When your bed is a war zone

A number of couples stay many inches away from each other in bed. There is no difference when you are a foot away from your partner than when you are in two different beds. PHOTO | FILE

What you need to know:

  • Some people choose to go to bed after their partners have fallen asleep to avoid each other. All these behaviours point to lost intimacy: sleeping as far apart from your partner as the bed can allow, and facing away from them. Most of these couples no longer even have sex as part of the marriage.
  • Studies have shown that the stability and happiness of a marriage can be gauged by the distance a couple maintains in bed – the wider the distance, the more troubled a marriage is. Research has shown that intimate couples not only sleep in the same bed but have skin-to-skin contact for most of the night.
  • Skin-to-skin touch is quite therapeutic. It stimulates hormones such as oxytocin that enhance intimacy. These hormones lead to natural attachment, trust and confidence in each other.

Joy came to the clinic to find solutions to a very trivial matter. Her husband had decided to buy an additional bed for their bedroom. “He says there are days we should not sleep in the same bed, that I disturb his sleep when he is tired,” she explained.

The couple had been married for only two years. They were yet to get a baby. According to Joy, trouble started when she had a bad tummy. “I passed gas severally that night,” she explained. “It was embarrassing. I was sorry but my husband just would not take it.”

That one incident gave Andrew, Joy’s husband, reason to complain bitterly about everything else he did not like in bed. He accused her of snoring and pulling the blanket off him in the wee hours of the morning. His solution? Separate beds. “Andrew forgets that he snores the loudest and that he always comes to bed sweaty and smelly,” Joy said in disgust.

Joy and Andrew’s trivial matter is a common problem among couples. A number of couples stay many inches away from each other in bed. There is no difference when you are a foot away from your partner than when you are in two different beds. To maintain the physical distance even further, couples dress horrendously for bed.

Some ladies wear torn socks on their head, thick and mostly ugly t-shirts and trousers, old socks on the feet and occasionally, hand socks or gloves. They do all these in the guise of keeping warm.

SKIN TO SKIN THERAPY

Men similarly have their commando attire for bed. To add insult to this obvious injury, some people choose to go to bed after their partners have fallen asleep to avoid each other. All these behaviours point to lost intimacy: sleeping as far apart from your partner as the bed can allow, and facing away from them. Most of these couples no longer even have sex as part of the marriage.

This was the case with Joy. She explained that they had not had sex for six months. I asked her to come along with Andrew for the next appointment.

Andrew was quite sincere. He said he felt distant from his wife. Generally, the couple was suffering the teething problems that every new marriage goes through and which, unless handled professionally, lead to premature separation and even divorce.
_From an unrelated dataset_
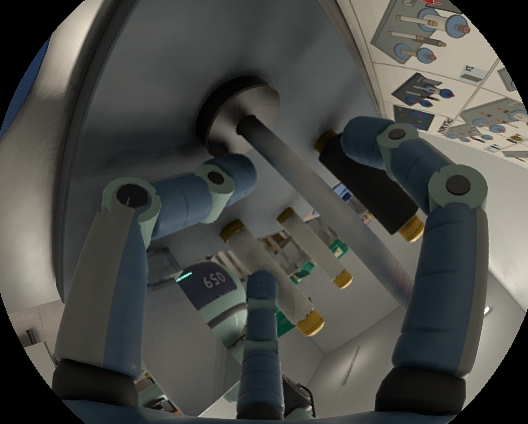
Studies have shown that the stability and happiness of a marriage can be gauged by the distance a couple maintains in bed – the wider the distance, the more troubled a marriage is. Research has shown that intimate couples not only sleep in the same bed but have skin-to-skin contact for most of the night. Skin-to-skin touch is quite therapeutic. It stimulates hormones such as oxytocin that enhance intimacy. These hormones lead to natural attachment, trust and confidence in each other.
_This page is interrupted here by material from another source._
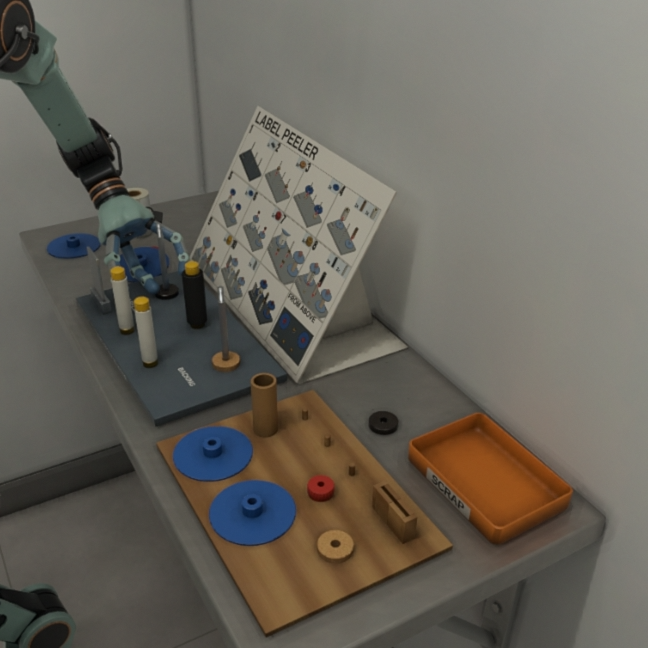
For you to have skin-to-skin contact, however, you must sleep nude. Only 8 per cent of couples do this. So throw your pyjamas and night-time combat wear away for the sake of your marriage. Instead, have a shower before bed and present a clean skin to your partner.

While in bed, leave no space between the two of you.

Finally, it does matter which part of your body you present to your partner. Couples who constantly show their backs to their partners may actually be rejecting each other. Those presenting their side of the body are not sure what they want, or what to do to make their partners happy. They need reassurance that all is well with the relationship. Those who lie facing each other are open and inviting to their partners. They are confident of their love. They have nothing to hide.

“I hear you doctor. I won’t buy a second bed. Please enrol us for intimacy classes to navigate these early years of our marriage,” Andrew said in conclusion as Joy nodded. Then the couple hugged, kissed and walked out of the room holding hands, a little more reassured of their future together.